The fact the 60 countries have produced a long-term mitigation plan going beyond the Paris targets is welcome. But O'Neill's statement justifies criticism that the net zero slogan merely distracts from the deep emissions cut required within the next decade.
In fact, considering that Britain (in O’Neill’s telling) had discovered the “hack” of burning fossil fuels to power its Industrial Revolution, was once the Saudi Arabia of coal and was a net fossil fuel exporter until the Second War, its net zero target should have yesterday, rather than 2050.
Net zero could also be a slogan for businesses; O’Neill twice praised the Indian cement maker Dalmia who has placed a large order for carbon capture and storage (CCS) technology with a British firm. But no mention was made of transfer to developing countries (through markets or other mechanisms) of technologies such as CCS in which the UK is a world leader.
Buying cheap forestry credits from the poor world, sucking carbon out of the air, doing little to decarbonise domestic economies and leaving the developing world (having sold its cheap mitigation options) to fend for itself seems to be what the net zero slogan is really about.
The push on the financial sector in her speech was welcome.
But the appointment of Mark Carney the former governor of the Bank of England, infamous for the policy of Quantitative Easing which led to soaring inequality as the “Finance Czar” for this CoP is disappointing. The shift out of fossils fuels will thus likely be led by market-based solutions, especially those which may perpetuate London’s status as the world’s financial capital in a post-Brexit world.
The key issue to do with finance and climate barely got a mention: shockingly low developed country contributions to the woefully underfunded Green Climate Fund, and even Britain’s much touted doubling of its contribution does not come close to its fair share.
O’Neill argued that the UK had proven that growth can be de-linked from emissions. But as the country’s Office of National Statistics found last year, Britain’s decarbonisation pathway in fact challenges the very concept of the environmental Kuznets curve.

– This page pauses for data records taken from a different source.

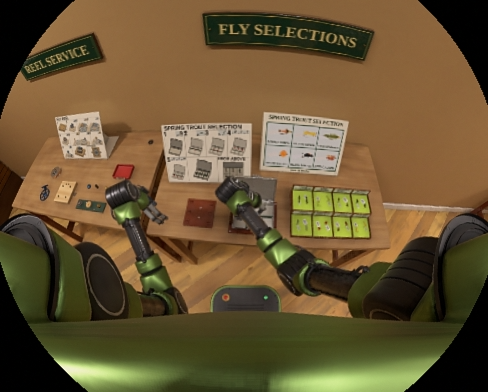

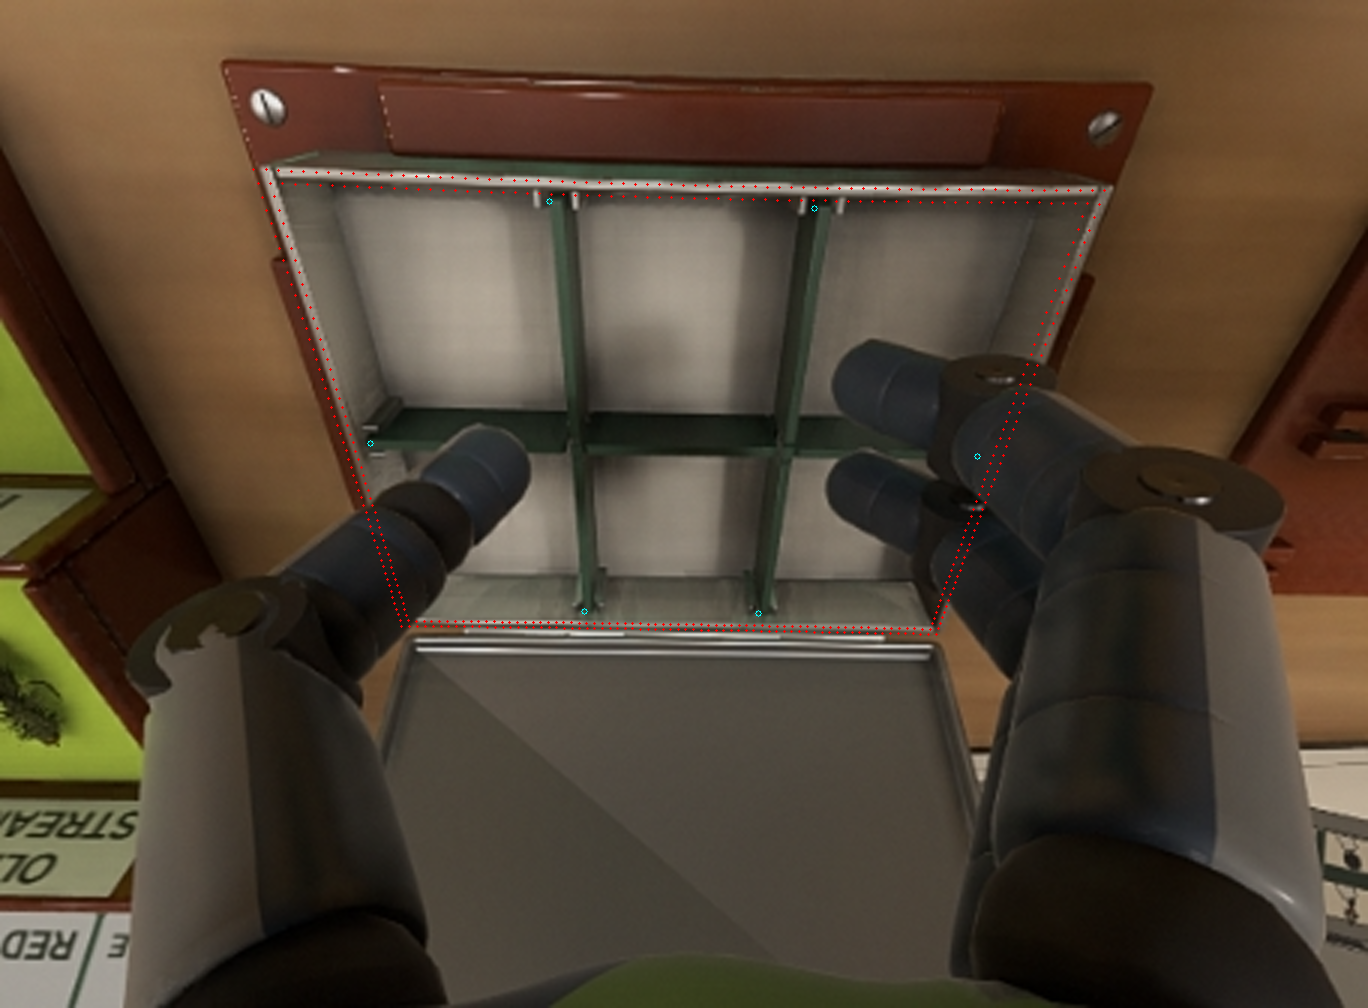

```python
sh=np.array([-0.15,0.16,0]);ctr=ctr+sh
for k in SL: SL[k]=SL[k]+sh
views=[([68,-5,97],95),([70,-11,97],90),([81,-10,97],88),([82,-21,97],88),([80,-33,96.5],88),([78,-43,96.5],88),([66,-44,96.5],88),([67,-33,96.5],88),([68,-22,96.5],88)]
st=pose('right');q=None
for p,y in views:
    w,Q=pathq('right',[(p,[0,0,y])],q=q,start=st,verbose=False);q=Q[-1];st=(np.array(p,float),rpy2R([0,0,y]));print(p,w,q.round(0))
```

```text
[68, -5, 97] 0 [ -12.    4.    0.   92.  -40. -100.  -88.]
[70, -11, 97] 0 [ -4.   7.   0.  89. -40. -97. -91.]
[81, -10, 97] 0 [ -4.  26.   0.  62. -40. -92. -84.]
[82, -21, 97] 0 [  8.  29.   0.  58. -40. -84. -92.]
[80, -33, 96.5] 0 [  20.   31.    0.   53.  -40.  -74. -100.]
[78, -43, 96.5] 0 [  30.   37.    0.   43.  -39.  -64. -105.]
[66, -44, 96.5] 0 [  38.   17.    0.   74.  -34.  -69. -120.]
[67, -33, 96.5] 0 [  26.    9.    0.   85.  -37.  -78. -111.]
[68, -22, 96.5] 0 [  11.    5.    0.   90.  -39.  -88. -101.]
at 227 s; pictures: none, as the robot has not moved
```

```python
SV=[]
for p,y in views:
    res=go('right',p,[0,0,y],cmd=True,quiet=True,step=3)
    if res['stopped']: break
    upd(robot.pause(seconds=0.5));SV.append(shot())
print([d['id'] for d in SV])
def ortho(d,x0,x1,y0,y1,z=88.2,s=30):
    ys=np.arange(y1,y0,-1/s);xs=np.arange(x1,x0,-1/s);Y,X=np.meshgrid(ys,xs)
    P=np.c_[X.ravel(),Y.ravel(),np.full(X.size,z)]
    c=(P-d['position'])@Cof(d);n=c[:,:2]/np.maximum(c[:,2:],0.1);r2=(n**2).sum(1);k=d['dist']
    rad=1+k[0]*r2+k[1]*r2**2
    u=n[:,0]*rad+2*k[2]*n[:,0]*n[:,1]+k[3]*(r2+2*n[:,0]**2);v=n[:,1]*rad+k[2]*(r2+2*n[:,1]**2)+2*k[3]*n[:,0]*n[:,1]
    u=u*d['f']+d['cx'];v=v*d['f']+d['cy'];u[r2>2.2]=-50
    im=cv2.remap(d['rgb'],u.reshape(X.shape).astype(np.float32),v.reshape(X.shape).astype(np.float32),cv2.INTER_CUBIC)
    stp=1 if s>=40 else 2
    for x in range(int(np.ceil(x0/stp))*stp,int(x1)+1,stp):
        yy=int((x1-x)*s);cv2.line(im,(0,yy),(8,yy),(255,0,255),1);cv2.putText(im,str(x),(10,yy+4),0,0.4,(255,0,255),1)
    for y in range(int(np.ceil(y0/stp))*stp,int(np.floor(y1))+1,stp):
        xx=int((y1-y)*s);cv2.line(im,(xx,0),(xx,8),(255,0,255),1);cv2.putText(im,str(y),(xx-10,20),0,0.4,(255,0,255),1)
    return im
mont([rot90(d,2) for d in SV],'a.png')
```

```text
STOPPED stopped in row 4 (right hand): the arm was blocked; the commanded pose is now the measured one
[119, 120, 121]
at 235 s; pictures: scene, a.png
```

Emissions fell due to deindustrialisation in which Britain leads the rich world. As consumption has not fallen, emissions have been merely outsourced emissions to countries Britain imports from; the country leads the world in import emissions.
It may be great, as O’Neill argued, that the country which initiated the Industrial Revolution had passed a net zero law. But that telling entirely oversees the wealth earned from that revolution (and imperialism), the North Sea gas which enabled an easy transition to the bridge fuel, or the Thatcherite policy of “managed decline” of large regions and industries over the past four decades.
Despite Prime Minister Boris Johnson’s claim that Glasgow would lead to “enforceable limits” on emissions, O’Neill went so far as to say that a poster at the upcoming Commonwealth Summit would read “There is nothing binding in the Paris Agreement”. While voluntary action must be welcomed, such an assessment by the CoP presidency does not bode well for climate ambition in 2020.
O’Neil declared that she was taking off her “UK citizen’s hat” and acting on behalf of the planet. The British Council clearly hadn’t received the memo and wheeled out a set of “Green is Great” (Britain and Northern Ireland) banners, from the famous serious of ads covering various sectors such as industry, education etc.
All of these green initiatives are threatened by Brexit, which O’Neill campaigned against (calling extreme Brexiters in her own party “Jihadis”), though she reiterated the rosy official state narrative when questioned.
Given the existential centrality for Britain of clinching a Brexit deal as well as negotiating trade deals with other countries while rebuilding bureaucratic capacity hitherto outsourced to the EU, it is questionable the Foreign Office has the bandwidth for climate diplomacy.
Especially for a Britain reduced to a position where Boris Johnson plays willing court jester in the Trump darbar, not just on trade or Iran but also on climate.